Alla fine del conflitto, il laboratorio paterno venne penalizzato con tasse talmente elevate da dover chiudere i battenti. Edoardo riuscì a saldarle con il premio ricevuto per l’ideazione di un nuovo macchinario, quando successivamente andò a lavorare in una fabbrica di Arsia, che realizzava mezzi agricoli. Al momento della leva, il riconoscimento gli valse l’assegnazione alla scuola ufficiali come inventore. In cuor suo però, da sempre accarezzava la fuga in Italia; lo trattenevano le precarie condizioni di salute della mamma. Quasi alla fine della ferma, giunse il momento in cui si dovevano presentare le opzioni. La sua scelta a favore dell’Italia fece infuriare il suo superiore: venne cacciato dall’accademia e condannato a dieci giorni di carcere duro a Sarajevo. Costretto ai lavori forzati, perse un occhio per una scheggia di duralluminio. Pur nella tragedia, ebbi la fortuna di imbattermi in un colonnello, sposato ad un’italiana, che si interessò al mio caso, attivandosi perché la pena fosse minima: in altre circostanze mi sarei ritrovato in carcere per anni. Scontata la condanna e divenuto militare inidoneo al servizio, tornò a casa, dove si mise a lavorare come meccanico, coltivando sempre più nell’animo la voglia di scappare. L’occasione arrivò nel 1957: grazie all’appoggio di alcuni pescatori, che procurarono una barca a remi, da Promontore, con due amici iniziò la fuga. Era mezzanotte quando partirono. Erano le tre del pomeriggio successivo quando in mare aperto, seppur ancora in vista della costa istriana, vennero tratti in salvo da una nave italiana. Alla Questura di Trieste, contattate telefonicamente le autorità jugoslave di Pola per l’accertamento della loro situazione, vennero definiti fuorusciti, in quanto espatriati privi di documenti idonei. Un reato che in quel periodo si ripeteva con una certa frequenza e che fu sufficiente motivo per la concessione dell’asilo politico. (…)

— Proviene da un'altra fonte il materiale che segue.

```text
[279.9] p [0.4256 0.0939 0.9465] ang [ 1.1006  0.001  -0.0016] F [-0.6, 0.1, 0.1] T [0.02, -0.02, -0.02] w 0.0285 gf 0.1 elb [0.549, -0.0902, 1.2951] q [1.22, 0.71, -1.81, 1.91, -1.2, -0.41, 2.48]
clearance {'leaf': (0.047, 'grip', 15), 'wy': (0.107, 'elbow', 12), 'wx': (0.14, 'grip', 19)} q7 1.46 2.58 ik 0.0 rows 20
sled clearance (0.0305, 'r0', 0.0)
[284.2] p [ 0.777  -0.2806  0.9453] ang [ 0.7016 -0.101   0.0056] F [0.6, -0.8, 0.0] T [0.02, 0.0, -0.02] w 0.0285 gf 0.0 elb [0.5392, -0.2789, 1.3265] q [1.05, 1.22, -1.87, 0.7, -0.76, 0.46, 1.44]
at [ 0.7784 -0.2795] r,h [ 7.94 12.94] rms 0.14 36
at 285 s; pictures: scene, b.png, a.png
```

Riavviò la sua vita a Montreal (...)
(…) Depositato in più paesi, il suo brevetto in Italia ha dovuto scontrarsi con i cavilli della burocrazia, un’antagonista ricorrente nella vita di Mazzucca, che cita l’esempio del suo riconoscimento di cittadinanza italiana: dopo 50 anni di domande e di attesa, ho scoperto nel 2002 di essere cittadino italiano, ma la comunicazione, nonostante le richieste fossero tutte partite dal Canada, era stata inviata ad Altamura.....
Condizionato nella sua carriera lavorativa per la menomazione all’occhio, causata dai lavori forzati conseguenti alla sua opzione di rimanere italiano, la sua richiesta di pensione di invalidità all’INPS è stata respinta, in quanto non erano stati versati i contributi e non era stato militare italiano (la guerra finì quando lui aveva 16 anni!!!). (...)
Con il ricordo ancora saldamente legato all’Istria, Mazzucca alla sua terra ha dedicato diverse poesie, dalle quali sono estrapolati i versi qui sotto riportati:
....mi ricordo delle aurore istriane
quando il sole indorava le montagne il cielo e il mar
e la brava gente istriana andava a lavorar
e la sera, stanca, cantando ritornava al focolar
...
non dimenticar mai i luoghi dove siamo nati.
E’ meglio provar le torture, le prigioni e gl’inferi,
che perdere il carattere d’istriani fieri.